Frage von mwntr221179, 45

Kann ein Anwalt ohne Einwilligung die Berufung zurückziehen?

Hallo.

Ich habe eine Klage nach Kündigung vor dem Arbeitsgericht gemacht, wobei ich durch einen Anwalt vertreten wurde und auch PKH bewilligt wurde.

Nach verlorenem Prozess vor dem Arbeitsgericht, wollte ich Berufung vor dem LAG einlegen. Für die Berufung wollte mein RA 600,- Euro Vorschuss, damit er Berufung einlegt und einen neuen PKH Antrag stellt. Da ich diese nicht zahlen konnte, hat mein Anwalt erst einmal Berufung eingelgt (damit die Frist gewahrt wird) und ich habe selbst einen PKH Antrag beim LAG gestellt.

Vom LAG wurde die PKH abgelehnt, da diese durch einen Anwalt beantragt werden muß. Mein Anwalt hat daraufhin ohne meine Einwilligung die Berufung zurückgezogen, und ich habe jetzt eine Rechnung von der Gerichtskasse vorliegen, das ich die Gerichtskosten tragen muß.
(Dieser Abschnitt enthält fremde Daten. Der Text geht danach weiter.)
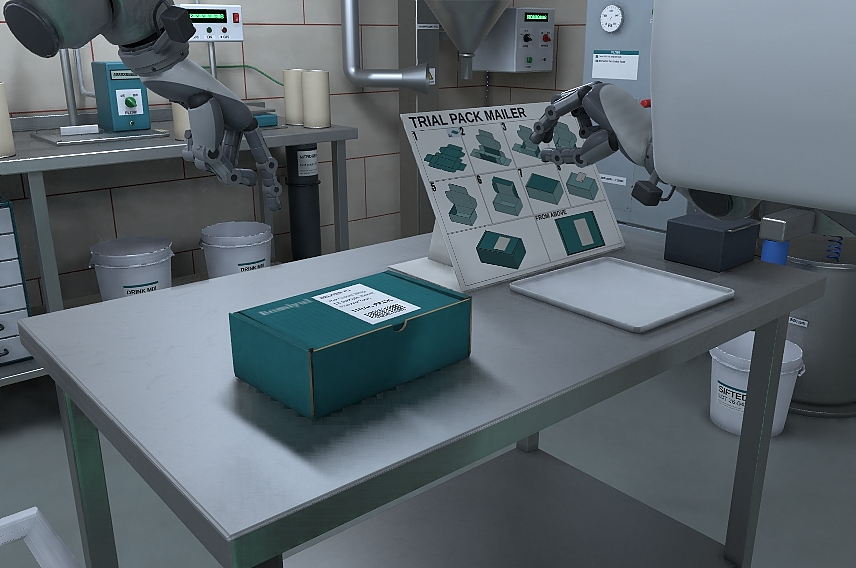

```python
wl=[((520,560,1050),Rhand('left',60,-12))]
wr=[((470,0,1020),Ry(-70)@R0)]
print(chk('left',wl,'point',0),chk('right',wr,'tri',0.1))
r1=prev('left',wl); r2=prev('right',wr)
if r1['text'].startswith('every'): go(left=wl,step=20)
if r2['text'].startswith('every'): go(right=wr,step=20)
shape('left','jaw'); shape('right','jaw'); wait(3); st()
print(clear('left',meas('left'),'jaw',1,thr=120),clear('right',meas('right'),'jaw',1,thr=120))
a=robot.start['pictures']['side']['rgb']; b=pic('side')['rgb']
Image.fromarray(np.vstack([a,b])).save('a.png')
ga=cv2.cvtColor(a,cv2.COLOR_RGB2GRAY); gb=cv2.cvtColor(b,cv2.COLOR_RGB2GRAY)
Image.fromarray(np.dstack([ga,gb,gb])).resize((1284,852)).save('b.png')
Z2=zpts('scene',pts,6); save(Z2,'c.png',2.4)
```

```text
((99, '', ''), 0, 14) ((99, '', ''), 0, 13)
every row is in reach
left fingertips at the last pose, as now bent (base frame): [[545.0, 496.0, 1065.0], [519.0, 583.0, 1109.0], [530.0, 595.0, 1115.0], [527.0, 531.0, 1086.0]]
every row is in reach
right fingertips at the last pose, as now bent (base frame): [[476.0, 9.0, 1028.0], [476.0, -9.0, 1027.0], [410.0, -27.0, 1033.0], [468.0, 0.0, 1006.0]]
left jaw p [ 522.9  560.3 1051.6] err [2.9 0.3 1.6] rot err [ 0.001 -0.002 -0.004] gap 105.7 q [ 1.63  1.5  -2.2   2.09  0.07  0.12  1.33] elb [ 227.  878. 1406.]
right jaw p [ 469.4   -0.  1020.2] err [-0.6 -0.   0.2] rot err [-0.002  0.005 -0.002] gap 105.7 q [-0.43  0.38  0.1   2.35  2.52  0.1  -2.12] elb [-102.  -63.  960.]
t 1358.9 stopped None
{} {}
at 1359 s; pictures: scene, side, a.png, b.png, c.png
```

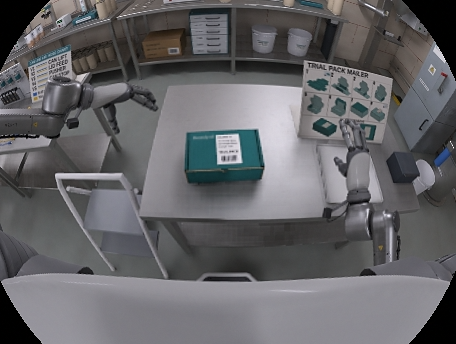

Kann ich diese Gerichtskosten abwenden? Kann mein Anwalt ohne meine Einwilligung die Berufung zuückziehen? Warum kann ich nicht selbst PKH beantragen wenn mein Anwalt eine sehr hohe Vorauszahlung möchte?

Über eine Information wäre ich sehr dankbar.

Antwort
von KaterKarlo2016, 32

Guten Tag,

im Arbeitsgerichtsverfahren zweiter Instanz herrscht Anwaltszwang.

Dass gilt aber nicht, wenn nur ein Antrag auf PKH gestellt wird, für den gibt es grundsätzlich keinen Anwaltszwang .

Sie hätten den Antrag an sich allein stellen dürfen, aber sonst keinerlei Erklärungen in dem Verfahren abgeben.

Der Anwalt hat aber hier seine Pflicht verletzt, indem er den Antrag nicht für Sie gestellt hat.

Zudem darf er nicht ohne Ihre Einwilligung die Berufung zurück nehmen.

Üner den Anwalt würde ich mich bei der Anwaltskammer beschweren

Die Gerichtskosten müssen Sie einstweilen bezahlen. Es tut mir leid, dass ich ihnen bisweilen keine andere Antwort geben konnte.

Ich hoffe ich konnte Ihnen helfen.

KaterKarlo2016

Kommentar von mwntr221179 ,

Danke für die Antwort.

Ich verstehe in der Hinsicht auch nicht warum das Gericht den PKH Antrag abgelehnt hat, mit der Begründung das die PKH in zweiter Instanz nur von einem Anwalt gestellt werden kann.

Kann man in dieser Hinsicht auch irgendwo Beschwerde gegen das Gericht einlegen?

Kommentar von KaterKarlo2016 ,

Sie können Dienstaufsichtsbeschwerden gegen den Richter einreichen und diese an das zuständige Justizministerium übersenden, oder an den Präsidenten des zuständigen Gerichtes.